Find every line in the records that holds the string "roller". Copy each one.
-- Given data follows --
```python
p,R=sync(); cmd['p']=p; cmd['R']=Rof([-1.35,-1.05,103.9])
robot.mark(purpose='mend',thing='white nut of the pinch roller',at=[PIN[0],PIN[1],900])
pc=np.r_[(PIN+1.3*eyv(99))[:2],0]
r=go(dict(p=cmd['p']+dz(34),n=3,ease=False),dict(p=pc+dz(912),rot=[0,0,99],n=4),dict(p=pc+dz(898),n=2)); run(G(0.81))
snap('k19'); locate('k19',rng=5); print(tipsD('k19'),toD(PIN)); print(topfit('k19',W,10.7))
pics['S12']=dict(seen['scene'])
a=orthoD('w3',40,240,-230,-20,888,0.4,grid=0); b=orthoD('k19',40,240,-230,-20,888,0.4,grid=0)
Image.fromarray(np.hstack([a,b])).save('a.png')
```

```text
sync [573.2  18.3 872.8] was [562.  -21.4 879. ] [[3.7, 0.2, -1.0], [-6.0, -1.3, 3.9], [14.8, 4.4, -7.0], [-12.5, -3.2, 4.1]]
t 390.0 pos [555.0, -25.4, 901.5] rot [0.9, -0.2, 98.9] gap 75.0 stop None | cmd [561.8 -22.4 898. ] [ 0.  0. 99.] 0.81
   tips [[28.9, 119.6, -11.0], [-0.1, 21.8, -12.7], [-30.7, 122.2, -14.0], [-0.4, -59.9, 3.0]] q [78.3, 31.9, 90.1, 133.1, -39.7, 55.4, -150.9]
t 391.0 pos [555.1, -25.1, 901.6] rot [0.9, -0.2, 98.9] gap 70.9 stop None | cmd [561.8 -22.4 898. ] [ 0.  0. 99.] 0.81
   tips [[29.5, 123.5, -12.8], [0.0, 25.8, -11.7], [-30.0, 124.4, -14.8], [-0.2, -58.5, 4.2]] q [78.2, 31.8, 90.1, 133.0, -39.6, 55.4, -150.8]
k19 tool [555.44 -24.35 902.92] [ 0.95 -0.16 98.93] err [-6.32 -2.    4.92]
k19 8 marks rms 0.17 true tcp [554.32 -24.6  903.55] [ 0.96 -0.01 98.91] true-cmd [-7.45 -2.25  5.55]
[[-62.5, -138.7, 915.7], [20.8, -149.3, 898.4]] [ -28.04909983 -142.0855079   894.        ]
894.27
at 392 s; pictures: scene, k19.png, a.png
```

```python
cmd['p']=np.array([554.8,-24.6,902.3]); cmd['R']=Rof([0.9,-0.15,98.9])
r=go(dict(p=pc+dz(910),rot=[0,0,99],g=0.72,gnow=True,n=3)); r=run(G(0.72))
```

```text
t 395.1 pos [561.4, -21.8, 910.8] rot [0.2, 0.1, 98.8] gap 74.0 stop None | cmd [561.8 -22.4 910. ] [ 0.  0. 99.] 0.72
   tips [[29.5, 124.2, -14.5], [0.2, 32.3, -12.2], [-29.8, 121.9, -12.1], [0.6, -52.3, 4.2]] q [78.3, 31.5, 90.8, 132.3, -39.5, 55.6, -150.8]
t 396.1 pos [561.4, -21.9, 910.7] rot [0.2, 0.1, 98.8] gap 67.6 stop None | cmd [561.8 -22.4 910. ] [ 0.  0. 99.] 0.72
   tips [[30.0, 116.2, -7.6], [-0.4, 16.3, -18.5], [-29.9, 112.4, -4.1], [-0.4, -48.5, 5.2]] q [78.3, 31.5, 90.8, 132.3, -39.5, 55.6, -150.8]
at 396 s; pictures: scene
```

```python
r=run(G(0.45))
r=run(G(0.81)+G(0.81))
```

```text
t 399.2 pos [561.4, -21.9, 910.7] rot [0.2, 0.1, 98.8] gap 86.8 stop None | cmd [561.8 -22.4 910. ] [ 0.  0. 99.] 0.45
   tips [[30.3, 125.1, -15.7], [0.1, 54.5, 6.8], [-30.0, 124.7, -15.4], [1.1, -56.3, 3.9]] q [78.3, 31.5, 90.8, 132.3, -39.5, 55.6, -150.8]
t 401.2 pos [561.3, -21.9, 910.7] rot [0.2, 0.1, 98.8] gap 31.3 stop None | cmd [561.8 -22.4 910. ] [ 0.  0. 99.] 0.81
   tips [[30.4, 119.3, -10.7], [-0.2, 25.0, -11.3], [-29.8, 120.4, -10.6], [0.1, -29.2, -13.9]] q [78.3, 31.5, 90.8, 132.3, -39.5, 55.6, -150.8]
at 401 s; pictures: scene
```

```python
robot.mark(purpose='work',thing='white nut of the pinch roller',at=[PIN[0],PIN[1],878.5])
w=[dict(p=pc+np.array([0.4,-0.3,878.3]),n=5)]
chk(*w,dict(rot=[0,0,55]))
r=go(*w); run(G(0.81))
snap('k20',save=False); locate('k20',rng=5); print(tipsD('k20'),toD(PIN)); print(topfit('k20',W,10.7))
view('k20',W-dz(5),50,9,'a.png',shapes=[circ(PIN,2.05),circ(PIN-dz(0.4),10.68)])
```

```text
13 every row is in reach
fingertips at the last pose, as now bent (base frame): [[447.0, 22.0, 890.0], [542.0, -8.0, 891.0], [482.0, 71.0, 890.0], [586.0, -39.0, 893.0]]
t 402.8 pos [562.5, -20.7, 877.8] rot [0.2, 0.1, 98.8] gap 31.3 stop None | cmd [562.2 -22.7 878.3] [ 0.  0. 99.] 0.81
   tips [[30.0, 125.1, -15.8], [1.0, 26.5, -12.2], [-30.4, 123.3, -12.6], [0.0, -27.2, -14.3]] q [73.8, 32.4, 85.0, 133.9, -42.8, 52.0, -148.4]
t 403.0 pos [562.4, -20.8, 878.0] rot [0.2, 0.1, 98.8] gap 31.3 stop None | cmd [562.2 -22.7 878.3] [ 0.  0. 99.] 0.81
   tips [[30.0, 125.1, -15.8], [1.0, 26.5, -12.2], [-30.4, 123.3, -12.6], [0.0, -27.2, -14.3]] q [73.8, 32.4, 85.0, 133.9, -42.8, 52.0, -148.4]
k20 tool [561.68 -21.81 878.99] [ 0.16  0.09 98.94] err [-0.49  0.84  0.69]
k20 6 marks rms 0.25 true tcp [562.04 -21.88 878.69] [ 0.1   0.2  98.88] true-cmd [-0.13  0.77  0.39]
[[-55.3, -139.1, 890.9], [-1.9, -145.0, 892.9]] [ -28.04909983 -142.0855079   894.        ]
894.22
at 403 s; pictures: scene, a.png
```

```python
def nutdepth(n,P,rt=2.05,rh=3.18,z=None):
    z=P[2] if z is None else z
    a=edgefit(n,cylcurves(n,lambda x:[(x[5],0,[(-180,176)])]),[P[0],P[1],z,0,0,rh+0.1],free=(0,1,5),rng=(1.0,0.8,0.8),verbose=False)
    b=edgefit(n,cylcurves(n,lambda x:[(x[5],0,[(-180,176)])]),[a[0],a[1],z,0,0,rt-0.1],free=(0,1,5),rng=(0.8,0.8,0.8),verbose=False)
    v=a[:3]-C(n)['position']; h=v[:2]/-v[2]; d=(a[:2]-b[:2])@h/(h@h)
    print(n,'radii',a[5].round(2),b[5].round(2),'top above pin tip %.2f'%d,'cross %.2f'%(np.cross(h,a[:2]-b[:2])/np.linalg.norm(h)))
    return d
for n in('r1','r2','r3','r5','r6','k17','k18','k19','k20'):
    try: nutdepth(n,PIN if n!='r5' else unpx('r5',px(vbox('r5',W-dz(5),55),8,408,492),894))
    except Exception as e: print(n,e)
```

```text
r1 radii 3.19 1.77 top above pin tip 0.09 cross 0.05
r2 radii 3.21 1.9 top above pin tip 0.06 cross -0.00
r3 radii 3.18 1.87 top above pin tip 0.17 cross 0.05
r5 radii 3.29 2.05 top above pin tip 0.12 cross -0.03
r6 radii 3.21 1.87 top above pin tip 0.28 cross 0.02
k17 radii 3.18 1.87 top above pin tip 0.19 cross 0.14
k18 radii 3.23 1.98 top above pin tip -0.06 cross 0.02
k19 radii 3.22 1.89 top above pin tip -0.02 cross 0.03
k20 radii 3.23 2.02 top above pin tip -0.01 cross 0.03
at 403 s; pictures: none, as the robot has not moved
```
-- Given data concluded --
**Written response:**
robot.mark(purpose='mend',thing='white nut of the pinch roller',at=[PIN[0],PIN[1],900])
robot.mark(purpose='work',thing='white nut of the pinch roller',at=[PIN[0],PIN[1],878.5])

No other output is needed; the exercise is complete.